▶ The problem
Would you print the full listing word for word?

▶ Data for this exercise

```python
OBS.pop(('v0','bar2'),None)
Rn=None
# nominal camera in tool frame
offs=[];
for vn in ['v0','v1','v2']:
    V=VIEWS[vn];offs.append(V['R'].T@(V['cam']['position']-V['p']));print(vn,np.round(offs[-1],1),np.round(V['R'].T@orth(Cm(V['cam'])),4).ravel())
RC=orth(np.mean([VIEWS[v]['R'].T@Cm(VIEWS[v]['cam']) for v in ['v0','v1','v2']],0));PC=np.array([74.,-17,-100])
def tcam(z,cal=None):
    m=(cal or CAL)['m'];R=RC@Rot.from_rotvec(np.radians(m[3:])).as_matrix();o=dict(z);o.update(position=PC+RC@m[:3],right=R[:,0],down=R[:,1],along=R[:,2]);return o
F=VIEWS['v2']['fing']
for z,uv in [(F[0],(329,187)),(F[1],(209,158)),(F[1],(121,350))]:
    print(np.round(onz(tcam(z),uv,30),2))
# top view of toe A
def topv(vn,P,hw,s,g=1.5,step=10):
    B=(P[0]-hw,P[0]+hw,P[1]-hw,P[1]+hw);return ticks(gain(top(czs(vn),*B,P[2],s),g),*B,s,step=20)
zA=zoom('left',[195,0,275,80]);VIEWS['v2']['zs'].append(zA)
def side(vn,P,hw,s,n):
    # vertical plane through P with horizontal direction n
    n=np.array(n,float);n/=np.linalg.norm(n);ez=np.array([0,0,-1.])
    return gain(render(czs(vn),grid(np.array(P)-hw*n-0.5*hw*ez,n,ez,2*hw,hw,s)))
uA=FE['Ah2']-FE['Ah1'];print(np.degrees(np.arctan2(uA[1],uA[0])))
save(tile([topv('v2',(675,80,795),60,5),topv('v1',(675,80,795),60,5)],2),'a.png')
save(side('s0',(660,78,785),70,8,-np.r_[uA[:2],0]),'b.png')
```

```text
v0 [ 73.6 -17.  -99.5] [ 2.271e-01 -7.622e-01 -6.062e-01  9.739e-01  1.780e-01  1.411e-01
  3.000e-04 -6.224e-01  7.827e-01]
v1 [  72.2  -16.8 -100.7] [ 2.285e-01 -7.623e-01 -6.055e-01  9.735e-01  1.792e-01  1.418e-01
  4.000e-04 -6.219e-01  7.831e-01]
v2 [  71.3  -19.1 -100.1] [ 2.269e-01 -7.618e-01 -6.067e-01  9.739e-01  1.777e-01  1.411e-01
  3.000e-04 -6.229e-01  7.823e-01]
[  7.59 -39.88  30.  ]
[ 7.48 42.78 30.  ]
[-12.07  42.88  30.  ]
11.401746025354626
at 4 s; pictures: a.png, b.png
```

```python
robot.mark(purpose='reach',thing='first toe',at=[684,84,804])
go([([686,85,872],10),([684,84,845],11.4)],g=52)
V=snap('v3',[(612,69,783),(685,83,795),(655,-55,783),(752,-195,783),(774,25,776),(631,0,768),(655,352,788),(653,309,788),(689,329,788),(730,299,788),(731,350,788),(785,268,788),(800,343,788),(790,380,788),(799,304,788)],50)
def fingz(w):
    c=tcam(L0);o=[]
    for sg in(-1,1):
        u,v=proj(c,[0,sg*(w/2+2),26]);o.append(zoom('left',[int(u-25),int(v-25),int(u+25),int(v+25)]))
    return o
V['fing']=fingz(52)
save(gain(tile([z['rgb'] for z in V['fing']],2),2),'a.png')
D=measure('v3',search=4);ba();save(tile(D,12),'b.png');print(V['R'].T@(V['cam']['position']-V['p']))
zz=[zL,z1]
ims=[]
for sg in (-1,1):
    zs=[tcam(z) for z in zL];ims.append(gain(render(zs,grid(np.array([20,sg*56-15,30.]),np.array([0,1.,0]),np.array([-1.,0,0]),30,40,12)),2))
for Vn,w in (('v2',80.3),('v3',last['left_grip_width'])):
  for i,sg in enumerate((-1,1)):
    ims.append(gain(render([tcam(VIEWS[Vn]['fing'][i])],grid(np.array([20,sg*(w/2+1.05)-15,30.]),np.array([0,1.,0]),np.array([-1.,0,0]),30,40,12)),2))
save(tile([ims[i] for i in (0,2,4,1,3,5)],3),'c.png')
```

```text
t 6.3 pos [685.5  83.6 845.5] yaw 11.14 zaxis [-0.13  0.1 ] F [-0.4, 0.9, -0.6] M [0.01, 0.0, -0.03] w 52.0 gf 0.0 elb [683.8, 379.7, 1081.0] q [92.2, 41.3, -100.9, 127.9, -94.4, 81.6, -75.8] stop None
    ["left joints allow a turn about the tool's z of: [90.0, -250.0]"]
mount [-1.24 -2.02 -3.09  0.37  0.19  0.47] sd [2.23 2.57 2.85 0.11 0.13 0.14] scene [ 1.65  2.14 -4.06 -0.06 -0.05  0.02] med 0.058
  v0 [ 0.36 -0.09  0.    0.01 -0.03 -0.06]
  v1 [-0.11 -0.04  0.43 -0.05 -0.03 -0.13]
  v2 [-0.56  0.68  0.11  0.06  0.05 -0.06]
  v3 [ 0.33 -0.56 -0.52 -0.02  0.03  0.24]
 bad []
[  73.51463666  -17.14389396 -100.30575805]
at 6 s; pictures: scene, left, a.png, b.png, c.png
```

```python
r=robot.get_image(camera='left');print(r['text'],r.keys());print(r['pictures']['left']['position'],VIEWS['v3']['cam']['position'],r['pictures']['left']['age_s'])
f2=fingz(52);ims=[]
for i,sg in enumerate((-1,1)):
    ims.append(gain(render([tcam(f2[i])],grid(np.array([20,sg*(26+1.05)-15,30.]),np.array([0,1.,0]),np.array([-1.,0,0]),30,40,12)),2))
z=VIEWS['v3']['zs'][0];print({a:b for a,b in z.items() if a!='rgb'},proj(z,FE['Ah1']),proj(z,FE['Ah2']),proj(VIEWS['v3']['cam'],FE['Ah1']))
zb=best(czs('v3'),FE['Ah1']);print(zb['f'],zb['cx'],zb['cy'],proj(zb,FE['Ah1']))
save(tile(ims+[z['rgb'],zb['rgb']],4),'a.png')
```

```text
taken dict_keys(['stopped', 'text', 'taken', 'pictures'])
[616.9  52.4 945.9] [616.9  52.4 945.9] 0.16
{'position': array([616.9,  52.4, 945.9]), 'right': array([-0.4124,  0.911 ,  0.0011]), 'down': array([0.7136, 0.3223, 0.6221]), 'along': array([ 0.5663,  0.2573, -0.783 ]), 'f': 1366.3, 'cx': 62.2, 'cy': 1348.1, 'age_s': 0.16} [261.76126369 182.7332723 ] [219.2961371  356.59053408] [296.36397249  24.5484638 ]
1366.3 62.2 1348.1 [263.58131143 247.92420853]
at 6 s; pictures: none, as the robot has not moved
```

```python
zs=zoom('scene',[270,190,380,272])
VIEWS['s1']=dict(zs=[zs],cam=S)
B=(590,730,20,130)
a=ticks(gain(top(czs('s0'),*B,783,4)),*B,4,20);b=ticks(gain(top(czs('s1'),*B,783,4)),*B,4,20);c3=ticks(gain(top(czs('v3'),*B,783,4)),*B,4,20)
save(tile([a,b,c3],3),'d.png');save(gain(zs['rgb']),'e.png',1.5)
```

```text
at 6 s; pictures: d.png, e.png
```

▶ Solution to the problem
```python
OBS.pop(('v0','bar2'),None)
Rn=None
# nominal camera in tool frame
offs=[];
for vn in ['v0','v1','v2']:
    V=VIEWS[vn];offs.append(V['R'].T@(V['cam']['position']-V['p']));print(vn,np.round(offs[-1],1),np.round(V['R'].T@orth(Cm(V['cam'])),4).ravel())
RC=orth(np.mean([VIEWS[v]['R'].T@Cm(VIEWS[v]['cam']) for v in ['v0','v1','v2']],0));PC=np.array([74.,-17,-100])
def tcam(z,cal=None):
    m=(cal or CAL)['m'];R=RC@Rot.from_rotvec(np.radians(m[3:])).as_matrix();o=dict(z);o.update(position=PC+RC@m[:3],right=R[:,0],down=R[:,1],along=R[:,2]);return o
F=VIEWS['v2']['fing']
for z,uv in [(F[0],(329,187)),(F[1],(209,158)),(F[1],(121,350))]:
    print(np.round(onz(tcam(z),uv,30),2))
# top view of toe A
def topv(vn,P,hw,s,g=1.5,step=10):
    B=(P[0]-hw,P[0]+hw,P[1]-hw,P[1]+hw);return ticks(gain(top(czs(vn),*B,P[2],s),g),*B,s,step=20)
zA=zoom('left',[195,0,275,80]);VIEWS['v2']['zs'].append(zA)
def side(vn,P,hw,s,n):
    # vertical plane through P with horizontal direction n
    n=np.array(n,float);n/=np.linalg.norm(n);ez=np.array([0,0,-1.])
    return gain(render(czs(vn),grid(np.array(P)-hw*n-0.5*hw*ez,n,ez,2*hw,hw,s)))
uA=FE['Ah2']-FE['Ah1'];print(np.degrees(np.arctan2(uA[1],uA[0])))
save(tile([topv('v2',(675,80,795),60,5),topv('v1',(675,80,795),60,5)],2),'a.png')
save(side('s0',(660,78,785),70,8,-np.r_[uA[:2],0]),'b.png')
```

```text
v0 [ 73.6 -17.  -99.5] [ 2.271e-01 -7.622e-01 -6.062e-01  9.739e-01  1.780e-01  1.411e-01
  3.000e-04 -6.224e-01  7.827e-01]
v1 [  72.2  -16.8 -100.7] [ 2.285e-01 -7.623e-01 -6.055e-01  9.735e-01  1.792e-01  1.418e-01
  4.000e-04 -6.219e-01  7.831e-01]
v2 [  71.3  -19.1 -100.1] [ 2.269e-01 -7.618e-01 -6.067e-01  9.739e-01  1.777e-01  1.411e-01
  3.000e-04 -6.229e-01  7.823e-01]
[  7.59 -39.88  30.  ]
[ 7.48 42.78 30.  ]
[-12.07  42.88  30.  ]
11.401746025354626
at 4 s; pictures: a.png, b.png
```

```python
robot.mark(purpose='reach',thing='first toe',at=[684,84,804])
go([([686,85,872],10),([684,84,845],11.4)],g=52)
V=snap('v3',[(612,69,783),(685,83,795),(655,-55,783),(752,-195,783),(774,25,776),(631,0,768),(655,352,788),(653,309,788),(689,329,788),(730,299,788),(731,350,788),(785,268,788),(800,343,788),(790,380,788),(799,304,788)],50)
def fingz(w):
    c=tcam(L0);o=[]
    for sg in(-1,1):
        u,v=proj(c,[0,sg*(w/2+2),26]);o.append(zoom('left',[int(u-25),int(v-25),int(u+25),int(v+25)]))
    return o
V['fing']=fingz(52)
save(gain(tile([z['rgb'] for z in V['fing']],2),2),'a.png')
D=measure('v3',search=4);ba();save(tile(D,12),'b.png');print(V['R'].T@(V['cam']['position']-V['p']))
zz=[zL,z1]
ims=[]
for sg in (-1,1):
    zs=[tcam(z) for z in zL];ims.append(gain(render(zs,grid(np.array([20,sg*56-15,30.]),np.array([0,1.,0]),np.array([-1.,0,0]),30,40,12)),2))
for Vn,w in (('v2',80.3),('v3',last['left_grip_width'])):
  for i,sg in enumerate((-1,1)):
    ims.append(gain(render([tcam(VIEWS[Vn]['fing'][i])],grid(np.array([20,sg*(w/2+1.05)-15,30.]),np.array([0,1.,0]),np.array([-1.,0,0]),30,40,12)),2))
save(tile([ims[i] for i in (0,2,4,1,3,5)],3),'c.png')
```

```text
t 6.3 pos [685.5  83.6 845.5] yaw 11.14 zaxis [-0.13  0.1 ] F [-0.4, 0.9, -0.6] M [0.01, 0.0, -0.03] w 52.0 gf 0.0 elb [683.8, 379.7, 1081.0] q [92.2, 41.3, -100.9, 127.9, -94.4, 81.6, -75.8] stop None
    ["left joints allow a turn about the tool's z of: [90.0, -250.0]"]
mount [-1.24 -2.02 -3.09  0.37  0.19  0.47] sd [2.23 2.57 2.85 0.11 0.13 0.14] scene [ 1.65  2.14 -4.06 -0.06 -0.05  0.02] med 0.058
  v0 [ 0.36 -0.09  0.    0.01 -0.03 -0.06]
  v1 [-0.11 -0.04  0.43 -0.05 -0.03 -0.13]
  v2 [-0.56  0.68  0.11  0.06  0.05 -0.06]
  v3 [ 0.33 -0.56 -0.52 -0.02  0.03  0.24]
 bad []
[  73.51463666  -17.14389396 -100.30575805]
at 6 s; pictures: scene, left, a.png, b.png, c.png
```

```python
r=robot.get_image(camera='left');print(r['text'],r.keys());print(r['pictures']['left']['position'],VIEWS['v3']['cam']['position'],r['pictures']['left']['age_s'])
f2=fingz(52);ims=[]
for i,sg in enumerate((-1,1)):
    ims.append(gain(render([tcam(f2[i])],grid(np.array([20,sg*(26+1.05)-15,30.]),np.array([0,1.,0]),np.array([-1.,0,0]),30,40,12)),2))
z=VIEWS['v3']['zs'][0];print({a:b for a,b in z.items() if a!='rgb'},proj(z,FE['Ah1']),proj(z,FE['Ah2']),proj(VIEWS['v3']['cam'],FE['Ah1']))
zb=best(czs('v3'),FE['Ah1']);print(zb['f'],zb['cx'],zb['cy'],proj(zb,FE['Ah1']))
save(tile(ims+[z['rgb'],zb['rgb']],4),'a.png')
```

```text
taken dict_keys(['stopped', 'text', 'taken', 'pictures'])
[616.9  52.4 945.9] [616.9  52.4 945.9] 0.16
{'position': array([616.9,  52.4, 945.9]), 'right': array([-0.4124,  0.911 ,  0.0011]), 'down': array([0.7136, 0.3223, 0.6221]), 'along': array([ 0.5663,  0.2573, -0.783 ]), 'f': 1366.3, 'cx': 62.2, 'cy': 1348.1, 'age_s': 0.16} [261.76126369 182.7332723 ] [219.2961371  356.59053408] [296.36397249  24.5484638 ]
1366.3 62.2 1348.1 [263.58131143 247.92420853]
at 6 s; pictures: none, as the robot has not moved
```

```python
zs=zoom('scene',[270,190,380,272])
VIEWS['s1']=dict(zs=[zs],cam=S)
B=(590,730,20,130)
a=ticks(gain(top(czs('s0'),*B,783,4)),*B,4,20);b=ticks(gain(top(czs('s1'),*B,783,4)),*B,4,20);c3=ticks(gain(top(czs('v3'),*B,783,4)),*B,4,20)
save(tile([a,b,c3],3),'d.png');save(gain(zs['rgb']),'e.png',1.5)
```

```text
at 6 s; pictures: d.png, e.png
```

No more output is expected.